Boris Grebenshikov


Licht aus, Spot an: Auf der Bühne stand ein kurzhaariger, bärtiger Frontmann mit Begleitband, den keiner erkannte. Boris Grebenshikov hatte sich schon rein äußerlich verändert – als wolle er demonstrieren, daß er nicht das bieten konnte, was man vom russischen Rock ’n‘ Roller Nummer Eins erwartete. So fiel die lange, zum Zopf gebundene Mähne der Schere zum Opfer, dafür hatte sich Boris einen Bart stehen lassen.

Auf seinem ersten im Westen erschienenen Album RADIO SILENCE. produziert von Dave Stewart, sorgten akustische Instrumente wie Querflöte, Oboe und Trompete. Geige und Cello für ein Gegengewicht zu den oft kühl wirkenden technischen Spielereien am Synthesizer. Live konnte Boris diesen sympathisch naiven, ursprünglich wirkenden Stilmix leider nicht so leicht umsetzen.

Denn da standen ihm routinierte Studiocracks mit all ihren Vorzügen und Nachteilen zur Seite: Steve Scales.
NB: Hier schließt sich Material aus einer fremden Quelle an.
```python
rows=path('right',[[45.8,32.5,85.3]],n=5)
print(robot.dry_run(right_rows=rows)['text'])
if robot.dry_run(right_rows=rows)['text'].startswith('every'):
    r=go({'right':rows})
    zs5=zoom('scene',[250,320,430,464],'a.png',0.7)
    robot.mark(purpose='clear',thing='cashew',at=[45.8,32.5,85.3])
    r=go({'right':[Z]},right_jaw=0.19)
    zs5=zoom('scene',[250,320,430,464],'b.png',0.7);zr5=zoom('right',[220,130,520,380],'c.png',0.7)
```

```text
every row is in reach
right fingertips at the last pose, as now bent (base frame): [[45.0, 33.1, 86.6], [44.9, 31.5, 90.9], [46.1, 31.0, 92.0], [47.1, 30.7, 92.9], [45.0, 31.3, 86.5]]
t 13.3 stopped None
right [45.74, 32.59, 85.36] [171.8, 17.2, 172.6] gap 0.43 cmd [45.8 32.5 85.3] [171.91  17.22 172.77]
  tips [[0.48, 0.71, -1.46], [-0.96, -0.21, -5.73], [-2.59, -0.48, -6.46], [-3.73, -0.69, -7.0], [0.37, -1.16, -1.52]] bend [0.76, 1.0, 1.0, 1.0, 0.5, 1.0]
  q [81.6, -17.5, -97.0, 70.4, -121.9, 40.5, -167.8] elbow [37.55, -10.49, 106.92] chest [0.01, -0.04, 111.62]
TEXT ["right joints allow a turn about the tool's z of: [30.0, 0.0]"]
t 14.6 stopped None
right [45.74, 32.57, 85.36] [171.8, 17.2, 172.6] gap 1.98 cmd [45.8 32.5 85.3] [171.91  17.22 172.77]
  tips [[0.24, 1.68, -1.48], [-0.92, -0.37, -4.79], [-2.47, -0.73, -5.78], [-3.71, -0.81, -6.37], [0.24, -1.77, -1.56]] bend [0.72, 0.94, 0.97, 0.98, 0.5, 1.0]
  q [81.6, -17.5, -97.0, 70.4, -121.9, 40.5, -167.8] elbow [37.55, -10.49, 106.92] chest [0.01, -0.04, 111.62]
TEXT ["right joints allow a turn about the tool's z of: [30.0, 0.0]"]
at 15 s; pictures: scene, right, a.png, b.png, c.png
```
Perkussionist von Tina Turner, Tal Bergman, Drummer bei Ofra Haza. Keyboarder Delmar Brown aus Stings Begleitband und schließlich der Gitarrist Drew Zingg.

Lediglich Bassist Sasha Titov gehörte mit seiner frischen und unkonventionellen Spielweise zu den seit langem bewährten Mitstreitern des Russen. Diese Band entfachte ein Soundgewitter, in dem die lyrischen und melancholischen Momente der LP untergingen und sich die eindringlichsten Passagen auf den nachdenklichen Song „China“ mit schlichter E-Gitarre und russischem Text beschränkten.

So blieben leider die rebellische Attitüde und die spirituelle Ebene von Grebenshikovs Musik im Batschkapp so ziemlich auf der Strecke.

Boris war sich dieser Tatsache wohl bewußt, unternahm aber keine Anstrengungen, das Manko zu beheben. Mit diesen Musikern wäre ihm das sowieso nicht gelungen. Individualität und echte Leidenschaft kann Grebenshikov wohl nur mit seiner russischen Band Aquarium rüberbringen. Die beschäftigt sich derzeit aber lieber mit zehn Minuten langen, ausufernden Rock-Orgien.